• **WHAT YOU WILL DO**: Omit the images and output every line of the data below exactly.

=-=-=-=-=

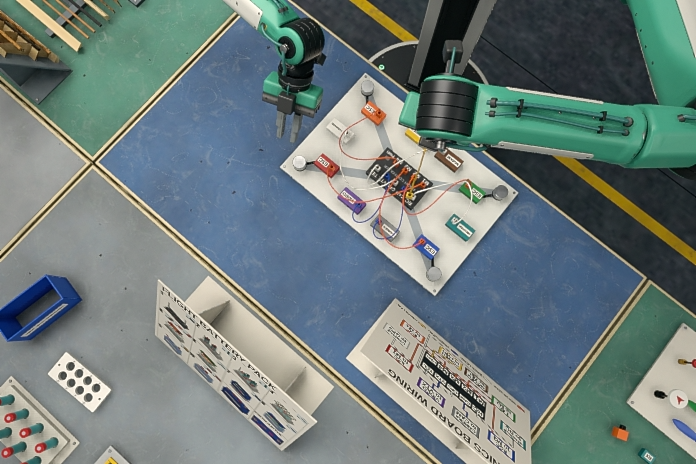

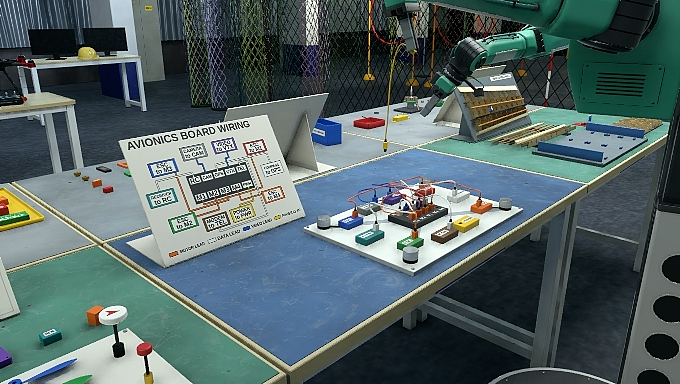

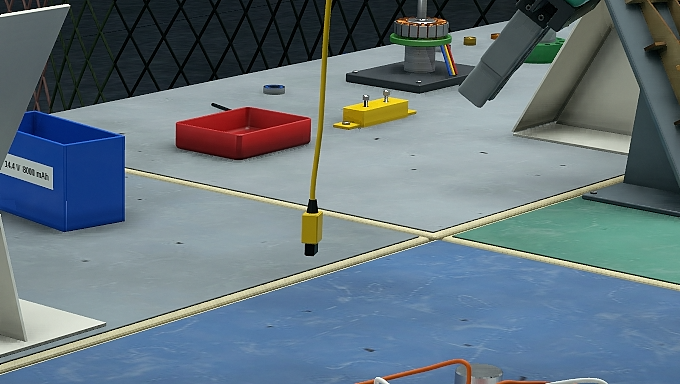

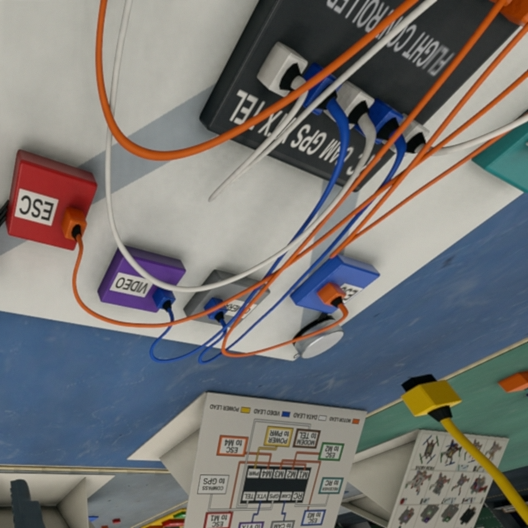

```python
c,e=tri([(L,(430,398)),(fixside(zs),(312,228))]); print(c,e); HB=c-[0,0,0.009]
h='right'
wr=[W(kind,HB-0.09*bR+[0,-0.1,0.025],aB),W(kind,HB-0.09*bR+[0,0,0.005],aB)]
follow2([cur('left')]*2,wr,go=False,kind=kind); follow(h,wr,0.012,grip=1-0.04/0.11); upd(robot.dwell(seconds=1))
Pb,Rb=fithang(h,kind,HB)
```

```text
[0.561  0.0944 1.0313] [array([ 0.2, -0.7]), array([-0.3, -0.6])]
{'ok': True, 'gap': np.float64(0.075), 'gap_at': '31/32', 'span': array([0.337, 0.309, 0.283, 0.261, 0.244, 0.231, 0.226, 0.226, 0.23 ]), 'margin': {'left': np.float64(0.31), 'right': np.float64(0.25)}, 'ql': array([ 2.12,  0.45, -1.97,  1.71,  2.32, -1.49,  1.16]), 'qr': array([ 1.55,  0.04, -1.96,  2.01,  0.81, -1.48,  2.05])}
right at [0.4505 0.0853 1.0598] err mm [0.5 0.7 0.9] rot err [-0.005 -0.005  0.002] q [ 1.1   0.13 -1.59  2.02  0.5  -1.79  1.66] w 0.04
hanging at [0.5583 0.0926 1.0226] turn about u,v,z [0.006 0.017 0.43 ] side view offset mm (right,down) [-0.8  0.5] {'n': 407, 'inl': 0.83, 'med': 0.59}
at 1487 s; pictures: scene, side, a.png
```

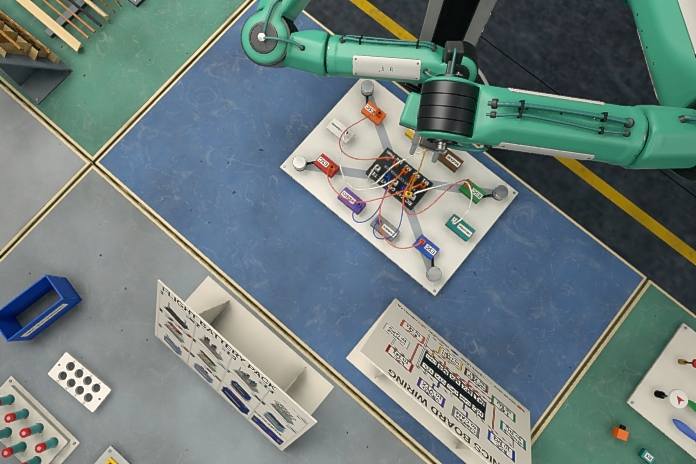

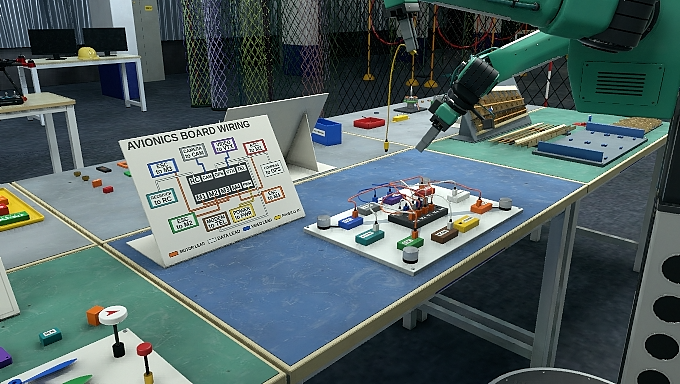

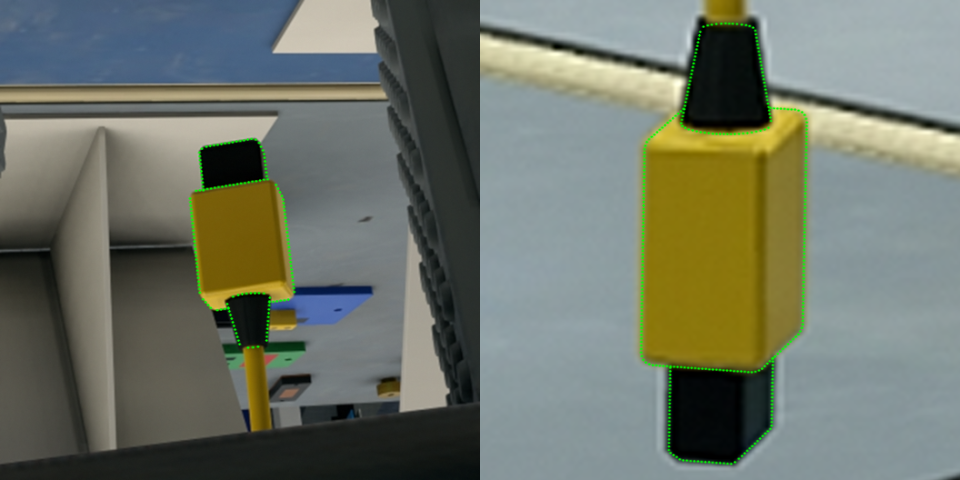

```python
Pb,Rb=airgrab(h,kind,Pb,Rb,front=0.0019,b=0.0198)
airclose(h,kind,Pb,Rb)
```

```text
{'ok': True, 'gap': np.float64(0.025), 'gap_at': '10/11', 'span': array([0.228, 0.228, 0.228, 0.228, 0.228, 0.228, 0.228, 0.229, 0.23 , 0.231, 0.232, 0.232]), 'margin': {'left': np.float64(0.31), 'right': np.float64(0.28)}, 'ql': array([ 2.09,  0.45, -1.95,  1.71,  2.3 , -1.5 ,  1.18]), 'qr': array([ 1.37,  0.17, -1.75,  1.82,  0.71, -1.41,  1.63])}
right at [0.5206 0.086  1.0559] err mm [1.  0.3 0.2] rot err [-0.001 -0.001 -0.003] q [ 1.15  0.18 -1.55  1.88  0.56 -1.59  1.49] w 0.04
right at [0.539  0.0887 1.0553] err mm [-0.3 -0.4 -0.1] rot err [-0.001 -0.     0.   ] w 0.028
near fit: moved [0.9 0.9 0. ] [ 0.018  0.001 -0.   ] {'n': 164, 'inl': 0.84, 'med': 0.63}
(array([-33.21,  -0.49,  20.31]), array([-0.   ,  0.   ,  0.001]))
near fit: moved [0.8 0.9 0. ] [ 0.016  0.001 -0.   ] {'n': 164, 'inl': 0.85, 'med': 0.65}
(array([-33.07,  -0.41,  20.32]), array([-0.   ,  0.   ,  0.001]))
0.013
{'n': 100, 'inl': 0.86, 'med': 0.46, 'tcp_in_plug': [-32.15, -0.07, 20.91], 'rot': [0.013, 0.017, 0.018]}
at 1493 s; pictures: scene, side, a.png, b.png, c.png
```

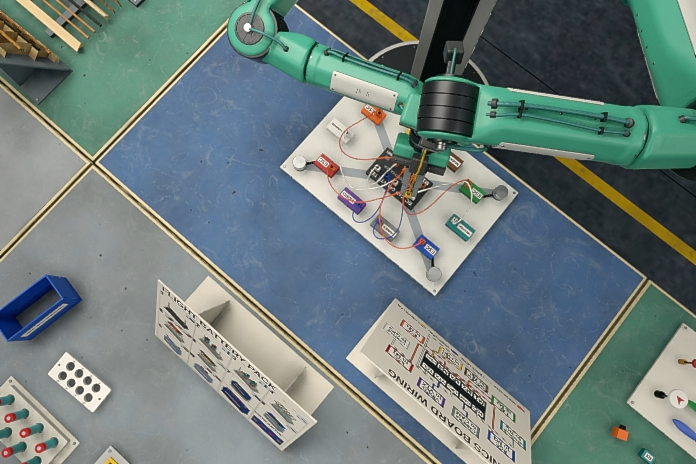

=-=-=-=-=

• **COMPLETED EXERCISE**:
```python
c,e=tri([(L,(430,398)),(fixside(zs),(312,228))]); print(c,e); HB=c-[0,0,0.009]
h='right'
wr=[W(kind,HB-0.09*bR+[0,-0.1,0.025],aB),W(kind,HB-0.09*bR+[0,0,0.005],aB)]
follow2([cur('left')]*2,wr,go=False,kind=kind); follow(h,wr,0.012,grip=1-0.04/0.11); upd(robot.dwell(seconds=1))
Pb,Rb=fithang(h,kind,HB)
```

```text
[0.561  0.0944 1.0313] [array([ 0.2, -0.7]), array([-0.3, -0.6])]
{'ok': True, 'gap': np.float64(0.075), 'gap_at': '31/32', 'span': array([0.337, 0.309, 0.283, 0.261, 0.244, 0.231, 0.226, 0.226, 0.23 ]), 'margin': {'left': np.float64(0.31), 'right': np.float64(0.25)}, 'ql': array([ 2.12,  0.45, -1.97,  1.71,  2.32, -1.49,  1.16]), 'qr': array([ 1.55,  0.04, -1.96,  2.01,  0.81, -1.48,  2.05])}
right at [0.4505 0.0853 1.0598] err mm [0.5 0.7 0.9] rot err [-0.005 -0.005  0.002] q [ 1.1   0.13 -1.59  2.02  0.5  -1.79  1.66] w 0.04
hanging at [0.5583 0.0926 1.0226] turn about u,v,z [0.006 0.017 0.43 ] side view offset mm (right,down) [-0.8  0.5] {'n': 407, 'inl': 0.83, 'med': 0.59}
at 1487 s; pictures: scene, side, a.png
```




```python
Pb,Rb=airgrab(h,kind,Pb,Rb,front=0.0019,b=0.0198)
airclose(h,kind,Pb,Rb)
```

```text
{'ok': True, 'gap': np.float64(0.025), 'gap_at': '10/11', 'span': array([0.228, 0.228, 0.228, 0.228, 0.228, 0.228, 0.228, 0.229, 0.23 , 0.231, 0.232, 0.232]), 'margin': {'left': np.float64(0.31), 'right': np.float64(0.28)}, 'ql': array([ 2.09,  0.45, -1.95,  1.71,  2.3 , -1.5 ,  1.18]), 'qr': array([ 1.37,  0.17, -1.75,  1.82,  0.71, -1.41,  1.63])}
right at [0.5206 0.086  1.0559] err mm [1.  0.3 0.2] rot err [-0.001 -0.001 -0.003] q [ 1.15  0.18 -1.55  1.88  0.56 -1.59  1.49] w 0.04
right at [0.539  0.0887 1.0553] err mm [-0.3 -0.4 -0.1] rot err [-0.001 -0.     0.   ] w 0.028
near fit: moved [0.9 0.9 0. ] [ 0.018  0.001 -0.   ] {'n': 164, 'inl': 0.84, 'med': 0.63}
(array([-33.21,  -0.49,  20.31]), array([-0.   ,  0.   ,  0.001]))
near fit: moved [0.8 0.9 0. ] [ 0.016  0.001 -0.   ] {'n': 164, 'inl': 0.85, 'med': 0.65}
(array([-33.07,  -0.41,  20.32]), array([-0.   ,  0.   ,  0.001]))
0.013
{'n': 100, 'inl': 0.86, 'med': 0.46, 'tcp_in_plug': [-32.15, -0.07, 20.91], 'rot': [0.013, 0.017, 0.018]}
at 1493 s; pictures: scene, side, a.png, b.png, c.png
```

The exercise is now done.